The declining demographics of the traditional American family raise a dismal possibility: Perhaps the world is poorer now because the present generation did not bother to rear a new generation. All else is bookkeeping and ultimately trivial. This unwelcome and unprecedented change underlies the present global economic crisis. We are grayer, and less fecund, and as a result we are poorer, and will get poorer still—no matter what economic policies we put in place.

We could put this another way: America’s housing market collapsed because conservatives lost the culture wars even back while they were prevailing in electoral politics. During the past half century America has changed from a nation in which most households had two parents with young children. We are now a mélange of alternative arrangements in which the nuclear family is merely a niche phenomenon. By 2025, single-person households may outnumber families with children…

Housing prices are collapsing in part because single-person households are replacing families with children. The Virginia Tech economist Arthur C. Nelson has noted that households with children would fall from half to a quarter of all households by 2025. The demand of Americans will then be urban apartments for empty nesters. Demand for large-lot single family homes, Nelson calculated, will slump from 56 million today to 34 million in 2025—a reduction of 40 percent. There never will be a housing price recovery in many parts of the country. Huge tracts will become uninhabited except by vandals and rodents.
All of these trends were evident for years, and duly noted by housing economists. Why did it take until 2007 for home prices to collapse? If America were a closed economy, the housing market would have crashed years ago…

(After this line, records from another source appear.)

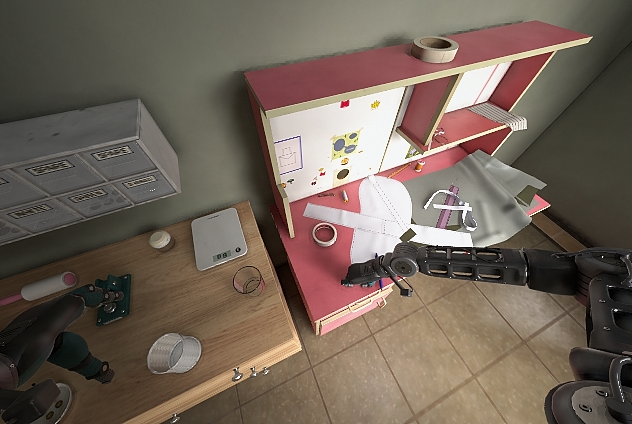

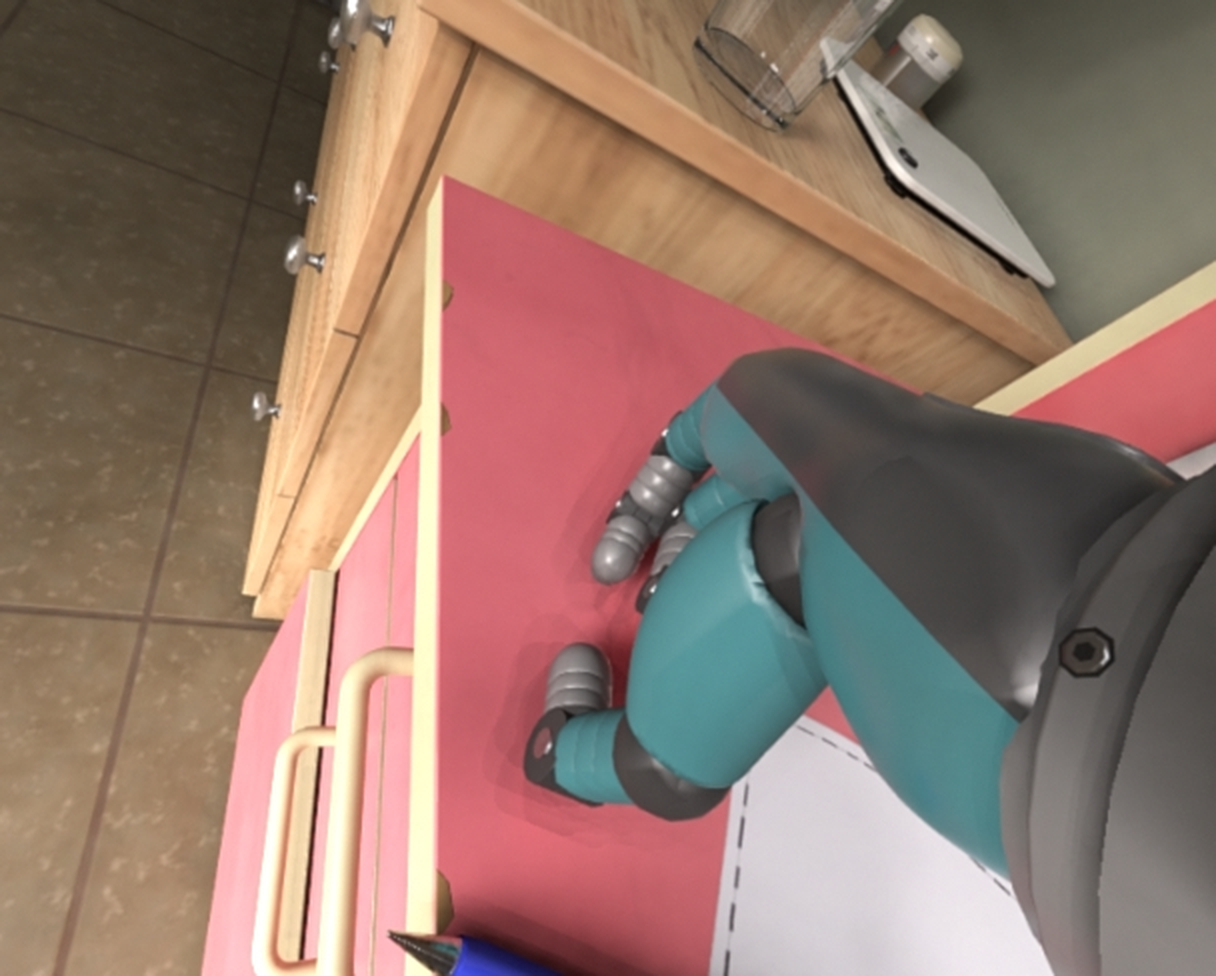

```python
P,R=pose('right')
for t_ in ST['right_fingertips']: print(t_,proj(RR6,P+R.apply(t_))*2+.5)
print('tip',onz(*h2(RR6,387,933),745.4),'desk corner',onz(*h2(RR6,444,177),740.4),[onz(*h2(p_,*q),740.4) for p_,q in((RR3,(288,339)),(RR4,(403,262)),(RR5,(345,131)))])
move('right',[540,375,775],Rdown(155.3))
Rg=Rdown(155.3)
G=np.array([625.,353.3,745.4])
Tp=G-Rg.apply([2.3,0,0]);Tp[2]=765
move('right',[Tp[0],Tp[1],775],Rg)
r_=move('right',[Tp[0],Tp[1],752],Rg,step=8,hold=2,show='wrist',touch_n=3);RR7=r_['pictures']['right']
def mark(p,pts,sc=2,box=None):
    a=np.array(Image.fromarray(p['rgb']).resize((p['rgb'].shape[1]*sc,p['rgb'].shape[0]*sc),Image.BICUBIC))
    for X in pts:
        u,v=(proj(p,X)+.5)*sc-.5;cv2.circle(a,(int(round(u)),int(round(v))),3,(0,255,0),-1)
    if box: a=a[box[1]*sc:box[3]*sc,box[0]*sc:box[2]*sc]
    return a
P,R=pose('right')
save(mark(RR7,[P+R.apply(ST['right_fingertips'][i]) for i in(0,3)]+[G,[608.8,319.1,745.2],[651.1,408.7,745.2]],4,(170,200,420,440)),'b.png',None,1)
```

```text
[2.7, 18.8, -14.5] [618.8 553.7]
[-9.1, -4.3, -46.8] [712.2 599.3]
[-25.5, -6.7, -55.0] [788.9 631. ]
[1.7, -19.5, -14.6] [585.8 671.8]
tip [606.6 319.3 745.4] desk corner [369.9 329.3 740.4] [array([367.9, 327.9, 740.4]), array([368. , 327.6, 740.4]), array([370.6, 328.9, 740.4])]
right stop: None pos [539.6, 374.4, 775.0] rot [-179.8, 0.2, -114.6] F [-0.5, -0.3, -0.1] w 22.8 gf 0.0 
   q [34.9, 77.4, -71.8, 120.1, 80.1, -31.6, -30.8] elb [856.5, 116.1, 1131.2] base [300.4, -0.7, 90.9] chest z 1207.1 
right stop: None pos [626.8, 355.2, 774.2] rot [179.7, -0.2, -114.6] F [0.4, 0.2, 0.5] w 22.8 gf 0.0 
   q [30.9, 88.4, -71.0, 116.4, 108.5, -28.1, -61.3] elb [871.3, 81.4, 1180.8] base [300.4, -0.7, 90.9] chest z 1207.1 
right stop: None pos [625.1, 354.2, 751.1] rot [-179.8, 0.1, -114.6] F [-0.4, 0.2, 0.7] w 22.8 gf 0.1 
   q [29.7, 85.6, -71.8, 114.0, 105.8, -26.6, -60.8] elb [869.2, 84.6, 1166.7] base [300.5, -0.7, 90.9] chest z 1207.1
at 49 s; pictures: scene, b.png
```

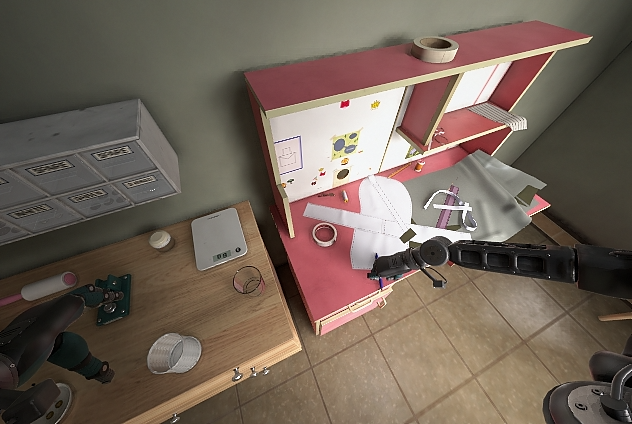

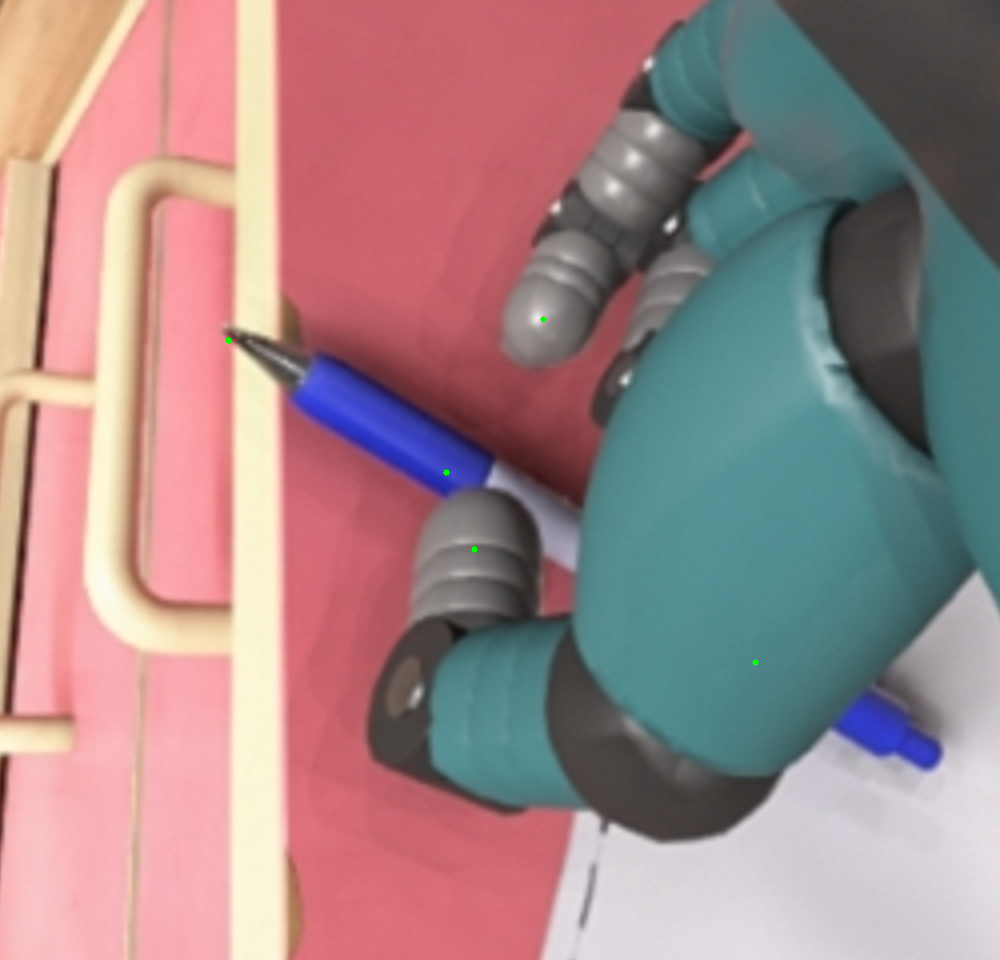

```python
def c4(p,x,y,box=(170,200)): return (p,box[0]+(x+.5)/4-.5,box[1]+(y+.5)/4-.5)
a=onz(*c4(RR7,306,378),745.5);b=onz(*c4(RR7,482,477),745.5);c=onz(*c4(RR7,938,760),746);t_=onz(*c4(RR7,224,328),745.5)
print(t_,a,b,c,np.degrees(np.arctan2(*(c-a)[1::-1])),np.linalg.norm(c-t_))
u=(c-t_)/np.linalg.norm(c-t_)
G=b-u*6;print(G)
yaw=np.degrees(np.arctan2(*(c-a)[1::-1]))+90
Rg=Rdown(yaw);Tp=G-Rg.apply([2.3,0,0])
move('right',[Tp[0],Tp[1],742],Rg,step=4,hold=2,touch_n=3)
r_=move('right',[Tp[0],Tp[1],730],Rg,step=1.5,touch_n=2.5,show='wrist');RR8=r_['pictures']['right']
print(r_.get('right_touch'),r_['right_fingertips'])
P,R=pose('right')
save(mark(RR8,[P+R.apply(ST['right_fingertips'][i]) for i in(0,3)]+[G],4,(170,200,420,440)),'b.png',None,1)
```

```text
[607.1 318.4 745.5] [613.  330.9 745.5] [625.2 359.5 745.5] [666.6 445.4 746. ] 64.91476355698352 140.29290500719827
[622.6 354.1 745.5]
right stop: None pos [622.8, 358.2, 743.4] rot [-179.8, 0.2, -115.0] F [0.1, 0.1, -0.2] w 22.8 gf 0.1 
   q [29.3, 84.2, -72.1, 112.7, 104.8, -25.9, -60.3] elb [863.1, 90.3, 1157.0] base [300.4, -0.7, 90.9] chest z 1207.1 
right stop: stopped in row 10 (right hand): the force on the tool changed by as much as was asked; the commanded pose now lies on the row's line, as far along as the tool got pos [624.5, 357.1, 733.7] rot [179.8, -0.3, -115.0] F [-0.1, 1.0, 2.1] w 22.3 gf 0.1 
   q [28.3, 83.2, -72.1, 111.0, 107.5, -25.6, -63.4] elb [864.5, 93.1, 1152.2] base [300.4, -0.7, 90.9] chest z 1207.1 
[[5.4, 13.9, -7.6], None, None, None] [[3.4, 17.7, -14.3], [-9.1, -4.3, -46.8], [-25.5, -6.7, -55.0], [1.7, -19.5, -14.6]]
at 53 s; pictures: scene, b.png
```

In the industrial world, there are more than 400 million people in their peak savings years, 40 to 64 years of age, and the number is growing. There are fewer than 350 million young earners in the 19-to-40-year bracket, and their number is shrinking. If savers in Japan can’t find enough young people to lend to, they will lend to the young people of other countries. Japan’s median age will rise above 60 by mid-century, and Europe’s will rise to the mid-50s….

America has roughly 120 million adults in the 19-to-44 age bracket, the prime borrowing years. That is not a large number against the 420 million prospective savers in the aging developed world as a whole.

The post is considerably longer than this, with a great deal of tooth gnashing of the ‘our wealth is our children” sort. Goldman’s conservative agenda unfortunately leads him to solutions that have a very ugly undertone. He calls for restoring “the traditional family to a central position in American life.” That sounds both anti women in the workforce amd anti gay. it also fails to acknowledge that the planet is running up against resource limits. At the Milken Conference last year, hardly a bunch of tree-huggers, quite a few session were devoted to two coming constrains: potable water and energy. In addition, emerging economies aspire to first world living standards, which increases resource demands.

There was an ugly intergenerational fight on one of Leo’s posts earlier, and that reflects the demographic issues outlined above, a large retirement population versus a not growing (and maybe shrinkng) working age cohort. The irony is that the vogue for corporate cost cutting has in many cases lead some people to retire early, when in many cases they’d have been content to stay employed to retirement age. But given the substantial prejudice against older workers, most wind up either retiring completely, taking occasional part-time gigs, or starting a business (although the failure rate of new businesses is high). If anything, we should be encouraging much greater levels of workforce participation among those over 40, and even more so for those over 60, when before the crisis, we have been witnessing the reverse. Immigration is another solution, but that is not exactly a popular idea right now.

Goldman also fails to acknowledge that historically, the result of a financial crisis is a permanent reduction in the standard of living, which he instead chooses to pin on demographics. But frankly, I don’t find his downside all that persuasive:

We are going to be poorer for a generation and perhaps longer. We will drive smaller cars and live in smaller homes, vacation in cabins by the lake rather than at Disney World, and send our children to public universities rather than private liberal-arts colleges. The baby boomers on average will work five or ten years longer before retiring on less income than they had planned, and young people will work for less money at duller jobs than they had hoped.

I don’t see the leap in logic to the duller jobs, and the rest sounds like an overdue downsizing rather than a disaster. And more demand for public schools might, mirable dictu, lead to better teaching standards. In the 1940s, City College of New York was a very good school, a stepping stone for many bright kids from modest homes. Now its not much better than a community college. We could some welcome reversals of fortune.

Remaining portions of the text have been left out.